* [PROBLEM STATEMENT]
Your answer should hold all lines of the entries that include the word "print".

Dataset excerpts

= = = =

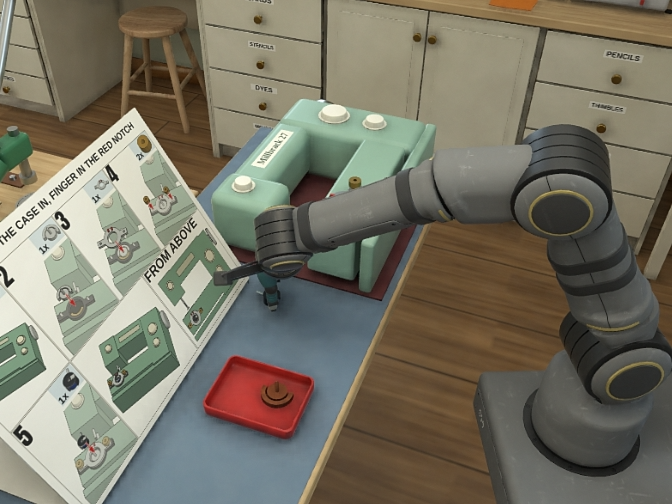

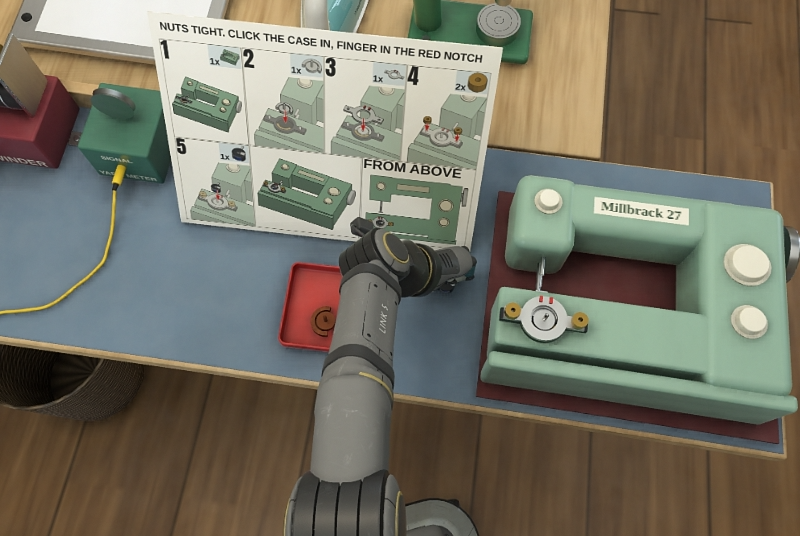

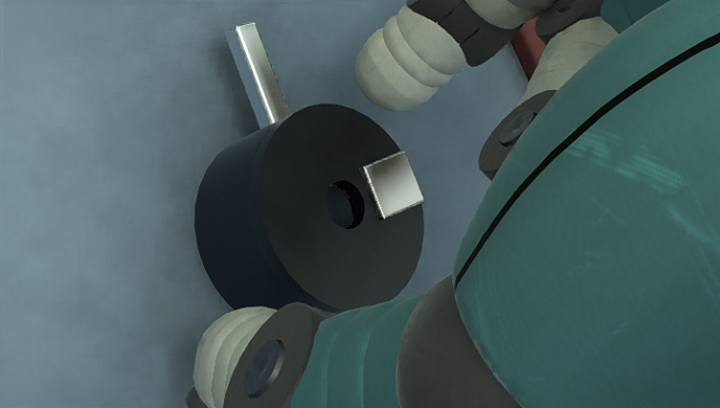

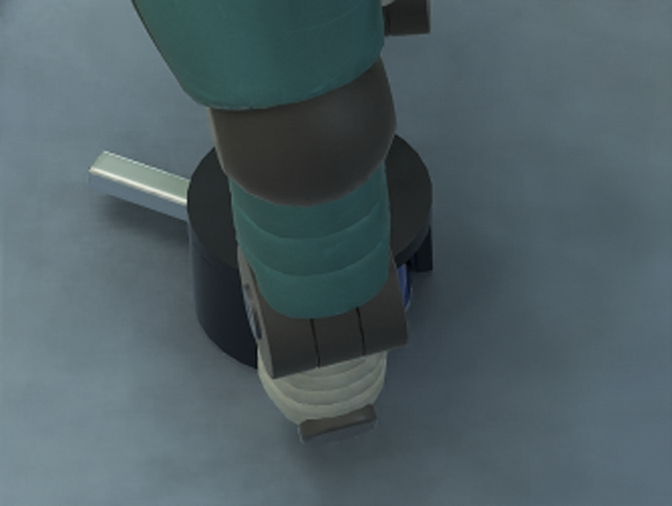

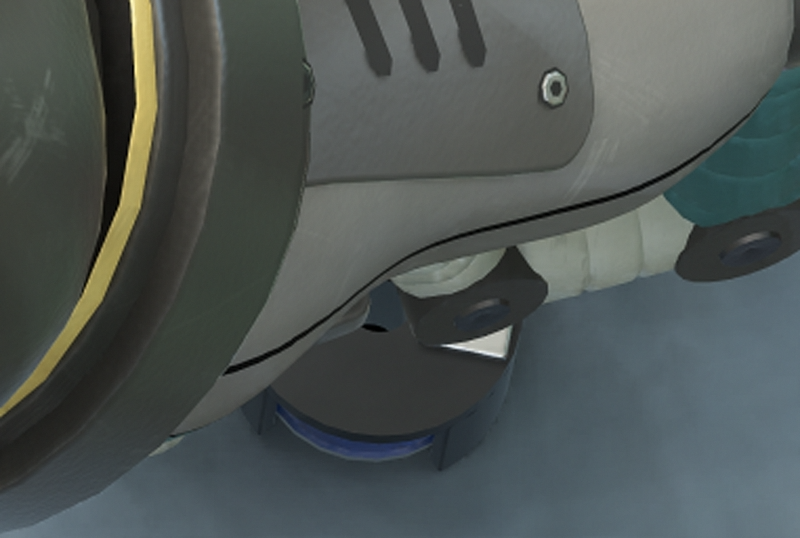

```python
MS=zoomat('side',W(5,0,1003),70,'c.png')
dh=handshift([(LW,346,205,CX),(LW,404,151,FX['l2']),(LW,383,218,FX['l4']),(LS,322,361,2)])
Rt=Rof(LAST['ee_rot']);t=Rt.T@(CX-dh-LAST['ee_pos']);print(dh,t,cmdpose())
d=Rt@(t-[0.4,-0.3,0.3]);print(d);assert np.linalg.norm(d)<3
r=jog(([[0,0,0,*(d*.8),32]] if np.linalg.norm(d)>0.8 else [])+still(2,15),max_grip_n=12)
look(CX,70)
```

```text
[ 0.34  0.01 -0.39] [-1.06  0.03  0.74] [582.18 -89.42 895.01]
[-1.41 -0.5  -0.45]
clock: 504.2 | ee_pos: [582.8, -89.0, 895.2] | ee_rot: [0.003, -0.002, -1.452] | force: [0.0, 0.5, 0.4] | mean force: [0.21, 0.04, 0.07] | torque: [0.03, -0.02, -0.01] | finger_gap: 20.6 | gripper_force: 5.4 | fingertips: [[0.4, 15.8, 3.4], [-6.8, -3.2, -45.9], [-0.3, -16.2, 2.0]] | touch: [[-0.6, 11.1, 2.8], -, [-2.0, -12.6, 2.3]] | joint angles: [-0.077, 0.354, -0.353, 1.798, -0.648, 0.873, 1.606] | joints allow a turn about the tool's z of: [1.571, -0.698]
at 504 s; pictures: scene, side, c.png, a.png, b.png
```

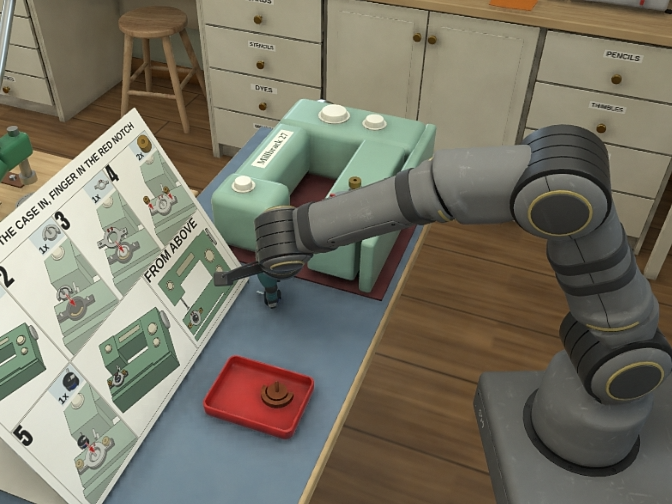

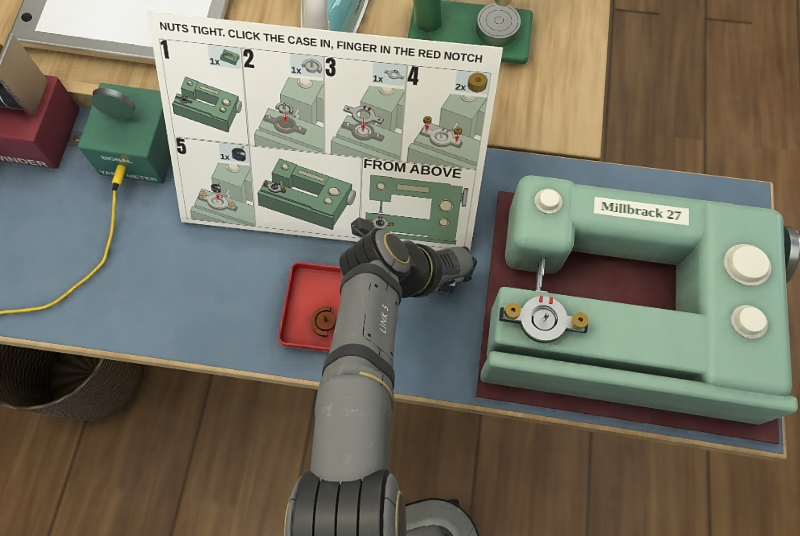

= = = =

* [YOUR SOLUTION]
Rt=Rof(LAST['ee_rot']);t=Rt.T@(CX-dh-LAST['ee_pos']);print(dh,t,cmdpose())
d=Rt@(t-[0.4,-0.3,0.3]);print(d);assert np.linalg.norm(d)<3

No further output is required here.